The Famous Hillcrest sign at 5th & University Avenues

This is the first installment of the Entertainer’s “Neighborhood Project”, where we profile different communities around San Diego County. Our goal is to inform readers of the rich history of these neighborhoods and to explore some of the landmarks, shops, famous eateries and hangouts that have come to define the community over the years. Contributor Rae McCormack and photographer Katie Fisher went to Hillcrest to capture the scene, with more of Katie’s photographs posted here. We hope you enjoy!

Located between Balboa Park and Washington Street and bordered by Park Boulevard to the East and First Street to the West, Hillcrest is the hip, kitschy section of uptown with a bustling nightlife and lots of great restaurants.

University Avenue bisects the heart of Hillcrest

University Avenue bisects the heart of Hillcrest (Photo - Katie Fisher)

But, did you know that Hillcrest is one of the city’s oldest communities and has been recognized as a part of the city since 1907? It was the year before that the 40 acre parcel of land was purchased by William Wesley Whitson at the advice of his sister, Laura Anderson, who also named this subdivision of University Heights.

A great place to live, work or play, Hillcrest won the prestigious Great Places in America, Neighborhoods Award from the American Planning Association (APA) in 2007, the award’s inaugural year. The APA touts this area as “Diverse, Urbane and Trendsetting.”

In fact, many consider Pernicano’s to be the biggest blight on the landscape. This once bustling restaurant served many movie stars, famous athletes and was a hot spot in San Diego from 1946-1985 (now survived by it’s sole location in Scripps Ranch). Now the restaurant and its sister Casa di Baffi have been sitting closed for almost 25 years and many urban legends surround the reason behind the vacant, decaying properties and unused parking lot. One story says he won’t sell it because half of the money would go to his ex-wife, but the wealthy land owner himself claims it is because his “body and soul are in there.”

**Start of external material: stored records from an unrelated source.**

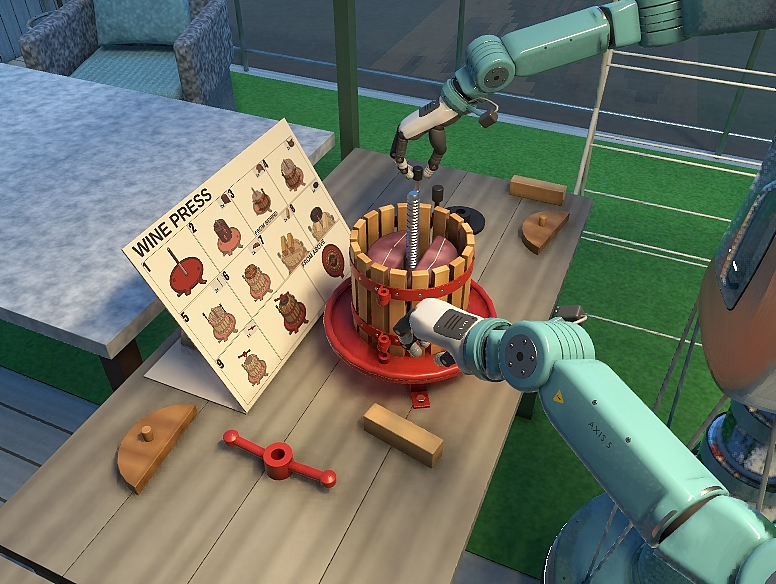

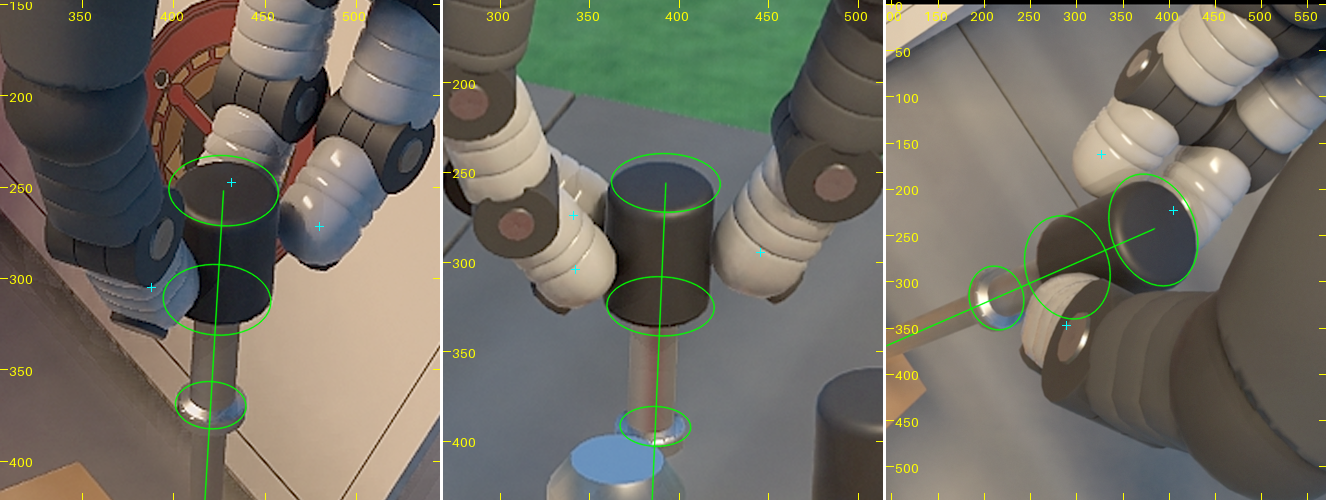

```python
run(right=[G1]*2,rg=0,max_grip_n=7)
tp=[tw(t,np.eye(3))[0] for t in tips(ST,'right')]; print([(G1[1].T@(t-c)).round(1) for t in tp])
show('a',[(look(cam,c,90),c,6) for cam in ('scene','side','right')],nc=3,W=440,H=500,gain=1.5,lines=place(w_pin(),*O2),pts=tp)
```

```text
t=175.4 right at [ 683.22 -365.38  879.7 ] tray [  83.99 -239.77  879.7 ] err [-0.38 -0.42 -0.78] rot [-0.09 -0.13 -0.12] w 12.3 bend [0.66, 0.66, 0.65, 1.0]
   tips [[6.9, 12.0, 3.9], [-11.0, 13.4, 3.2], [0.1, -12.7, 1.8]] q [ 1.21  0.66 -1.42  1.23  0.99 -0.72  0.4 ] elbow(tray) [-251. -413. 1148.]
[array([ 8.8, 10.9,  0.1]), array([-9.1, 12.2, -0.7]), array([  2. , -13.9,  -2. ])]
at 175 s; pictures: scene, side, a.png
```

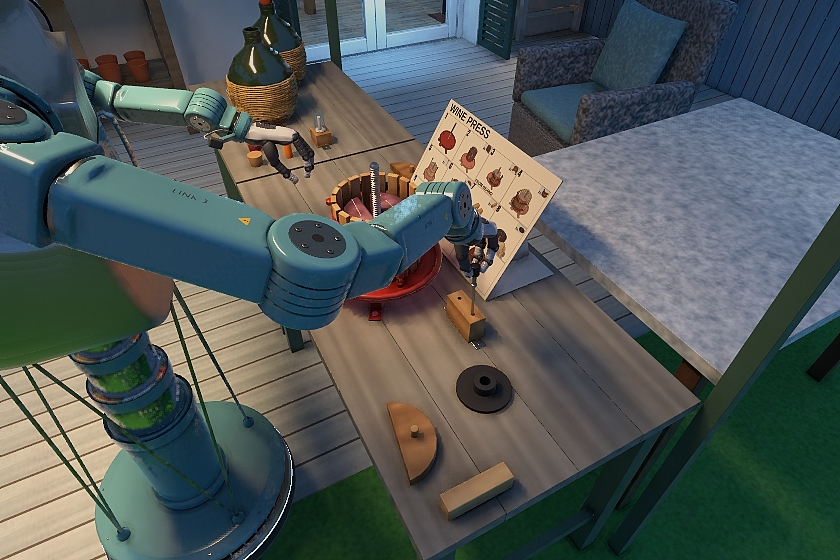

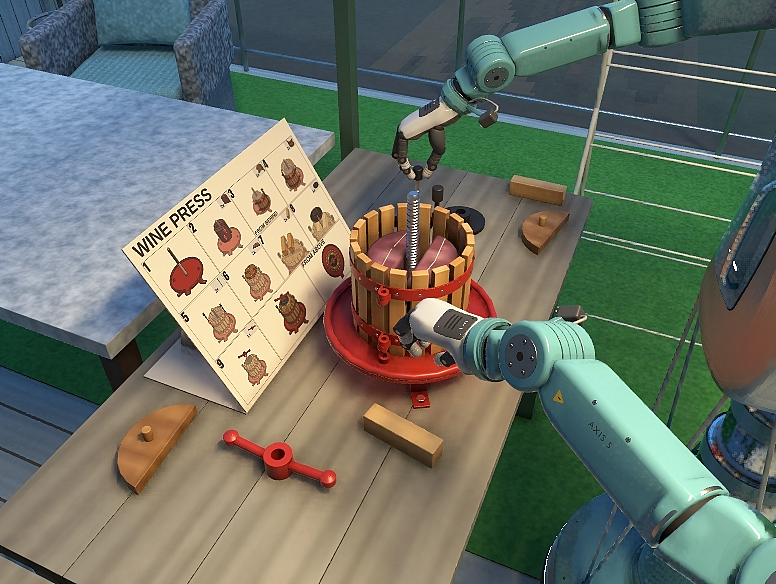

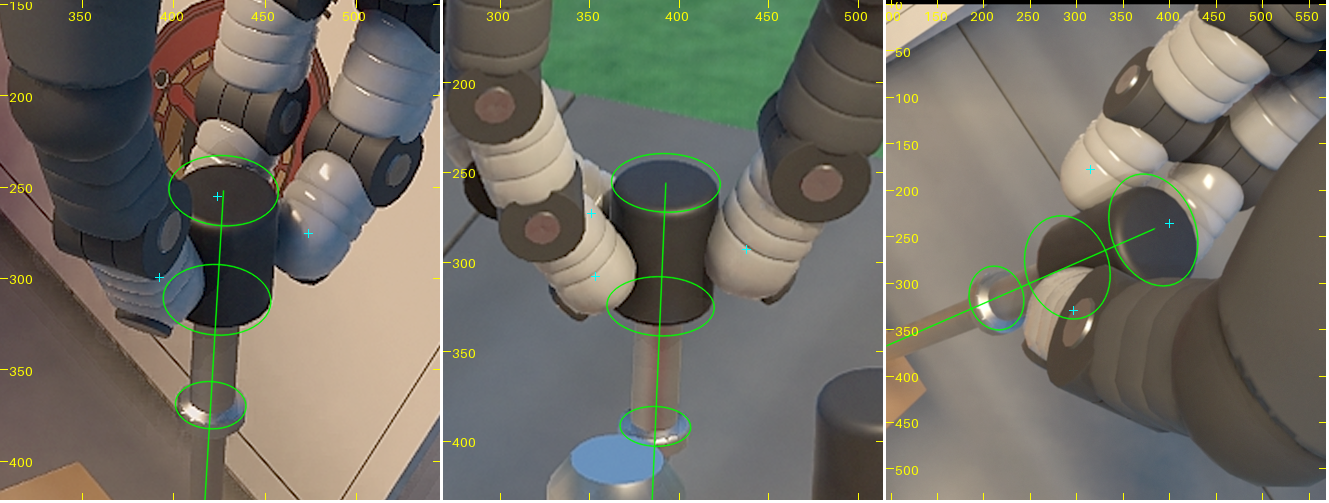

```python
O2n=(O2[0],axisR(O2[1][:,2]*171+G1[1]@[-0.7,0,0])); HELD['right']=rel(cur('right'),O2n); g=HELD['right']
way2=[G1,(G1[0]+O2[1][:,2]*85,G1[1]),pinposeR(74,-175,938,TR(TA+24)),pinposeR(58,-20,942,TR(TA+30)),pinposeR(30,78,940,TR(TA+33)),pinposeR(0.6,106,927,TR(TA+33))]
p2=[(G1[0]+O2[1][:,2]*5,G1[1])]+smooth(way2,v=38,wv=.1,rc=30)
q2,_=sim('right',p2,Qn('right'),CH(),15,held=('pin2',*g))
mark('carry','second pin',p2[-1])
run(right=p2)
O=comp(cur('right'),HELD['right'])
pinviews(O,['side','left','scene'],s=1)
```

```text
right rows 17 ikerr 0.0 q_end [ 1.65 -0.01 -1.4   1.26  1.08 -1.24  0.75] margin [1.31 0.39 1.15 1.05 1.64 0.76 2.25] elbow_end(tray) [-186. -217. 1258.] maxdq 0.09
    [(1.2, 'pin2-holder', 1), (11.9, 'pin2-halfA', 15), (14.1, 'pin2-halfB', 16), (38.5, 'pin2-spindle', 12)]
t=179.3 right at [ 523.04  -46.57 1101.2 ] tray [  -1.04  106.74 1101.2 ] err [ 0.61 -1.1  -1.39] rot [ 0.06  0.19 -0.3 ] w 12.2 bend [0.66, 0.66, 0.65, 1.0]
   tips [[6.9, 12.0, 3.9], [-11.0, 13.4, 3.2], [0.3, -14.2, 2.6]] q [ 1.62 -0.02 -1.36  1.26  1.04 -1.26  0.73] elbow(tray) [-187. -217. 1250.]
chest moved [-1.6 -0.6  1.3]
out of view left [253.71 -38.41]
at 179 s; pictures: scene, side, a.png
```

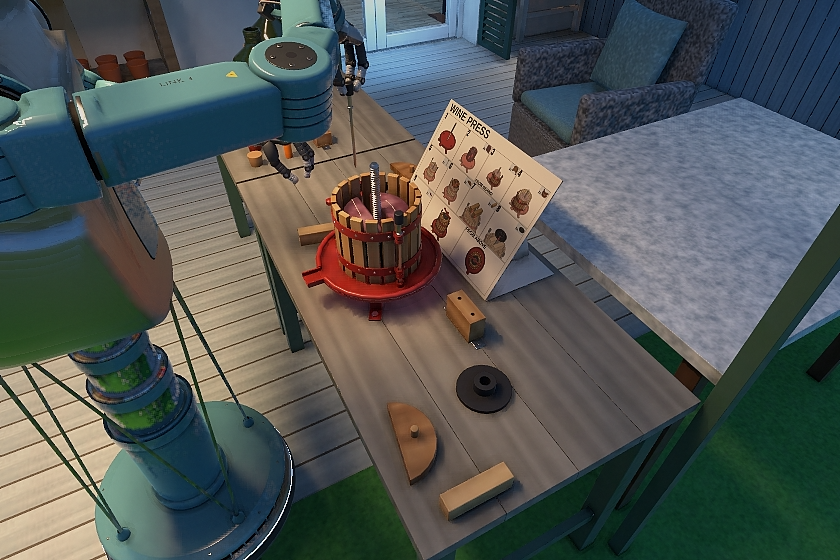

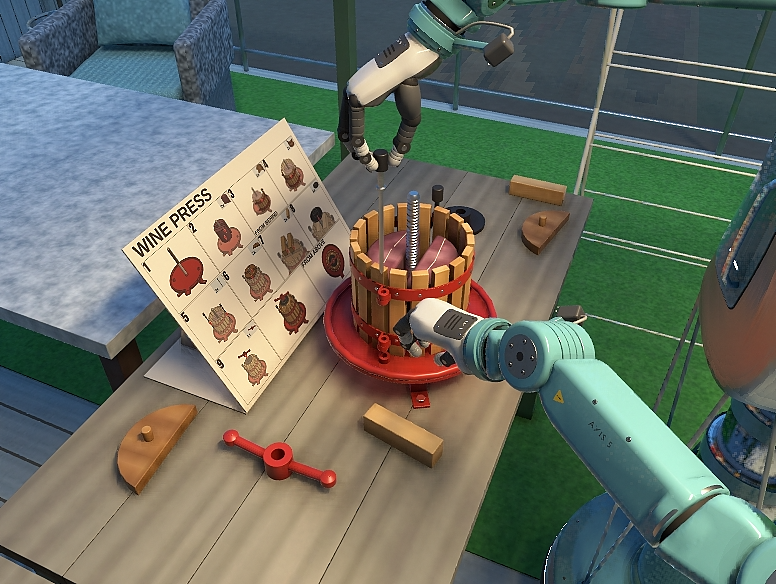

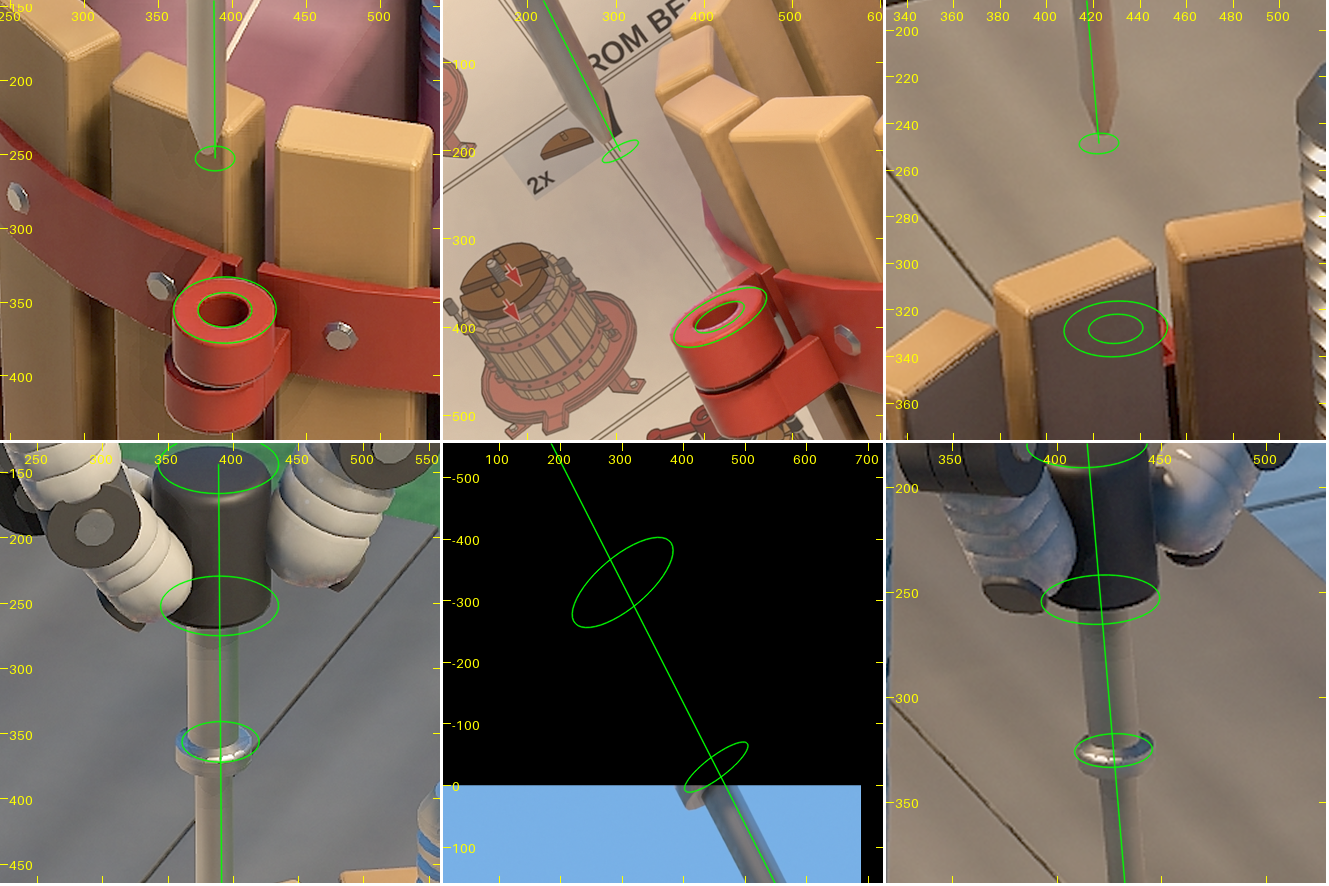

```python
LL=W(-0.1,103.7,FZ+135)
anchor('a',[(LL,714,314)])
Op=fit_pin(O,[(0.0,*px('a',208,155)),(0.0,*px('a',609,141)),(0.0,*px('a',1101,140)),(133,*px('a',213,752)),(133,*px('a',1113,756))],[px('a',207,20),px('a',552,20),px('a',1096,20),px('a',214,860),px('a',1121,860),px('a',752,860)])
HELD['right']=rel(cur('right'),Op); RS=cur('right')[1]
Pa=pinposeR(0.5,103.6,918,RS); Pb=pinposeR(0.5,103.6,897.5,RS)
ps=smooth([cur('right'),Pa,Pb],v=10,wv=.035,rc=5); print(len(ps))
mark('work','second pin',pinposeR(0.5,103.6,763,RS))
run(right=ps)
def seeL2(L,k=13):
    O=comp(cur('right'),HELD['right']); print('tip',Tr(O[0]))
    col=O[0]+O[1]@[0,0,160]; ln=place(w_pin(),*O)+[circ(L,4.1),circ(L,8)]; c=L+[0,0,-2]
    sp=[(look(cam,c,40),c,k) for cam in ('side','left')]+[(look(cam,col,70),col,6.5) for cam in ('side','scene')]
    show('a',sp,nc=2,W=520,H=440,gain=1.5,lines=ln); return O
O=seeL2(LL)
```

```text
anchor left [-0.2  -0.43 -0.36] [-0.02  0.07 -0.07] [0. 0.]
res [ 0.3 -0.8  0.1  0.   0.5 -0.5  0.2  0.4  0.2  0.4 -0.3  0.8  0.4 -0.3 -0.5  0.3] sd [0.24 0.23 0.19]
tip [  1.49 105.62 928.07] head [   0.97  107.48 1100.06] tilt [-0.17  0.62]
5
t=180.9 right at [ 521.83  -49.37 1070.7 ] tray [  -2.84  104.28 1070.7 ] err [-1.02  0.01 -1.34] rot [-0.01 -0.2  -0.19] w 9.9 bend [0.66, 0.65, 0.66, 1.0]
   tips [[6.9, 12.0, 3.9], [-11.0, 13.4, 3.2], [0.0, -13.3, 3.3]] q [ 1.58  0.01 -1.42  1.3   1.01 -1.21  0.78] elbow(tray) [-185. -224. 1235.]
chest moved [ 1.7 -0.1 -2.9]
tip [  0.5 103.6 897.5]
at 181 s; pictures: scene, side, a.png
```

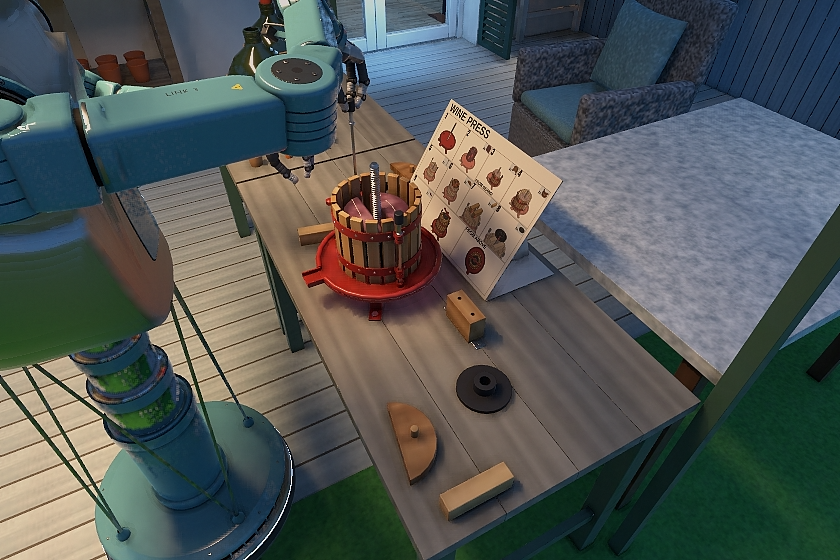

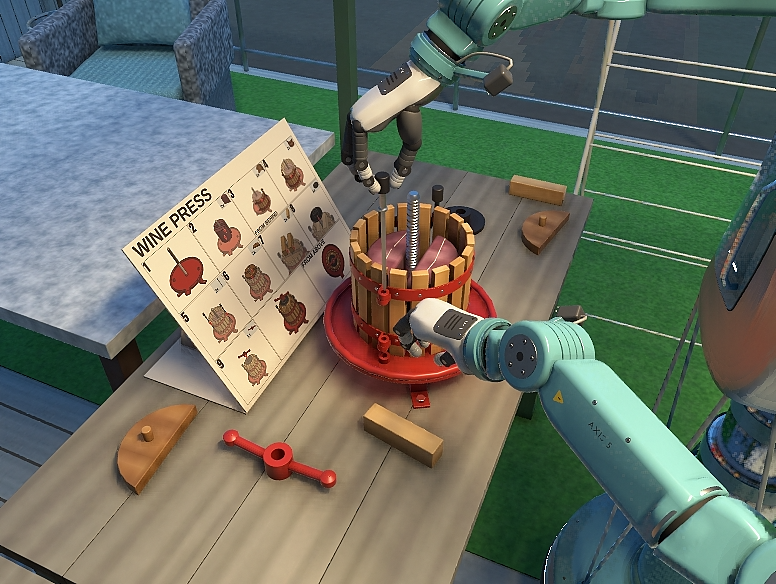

The gay community in Hillcrest is certainly not hidden from sight

The gay community in Hillcrest is certainly not hidden from sight (Photo - Katie Fisher)

Hillcrest is also home to the annual San Diego Pride Parade, celebrated every summer since 1974. It was this first year that approximately 200 people marched in protest, decrying a lack of equal rights and the denial of a permit from the city. The following year began the official, permitted San Diego Pride Parade. During July every year, over 150,000 people line the streets to see floats from groups all over San Diego, including the Police and Fire Departments, local stores and restaurants as well as community groups. Traditionally, the event takes place on University Avenue beginning at Normal Street and ends on 6th Avenue at Upas.

While the Pride Parade promotes the acceptance of homosexuality, many of the spectators and participants of this event are not necessarily gay, but enjoy the major community party and festival in the park. This time of year the main drag is lined with rainbow flags on many businesses, as well as decorated homes and cars. The parade is the largest civic event in San Diego and possibly the best event in Hillcrest, as thousands dress in outrageous costumes and flaunt their love for one another.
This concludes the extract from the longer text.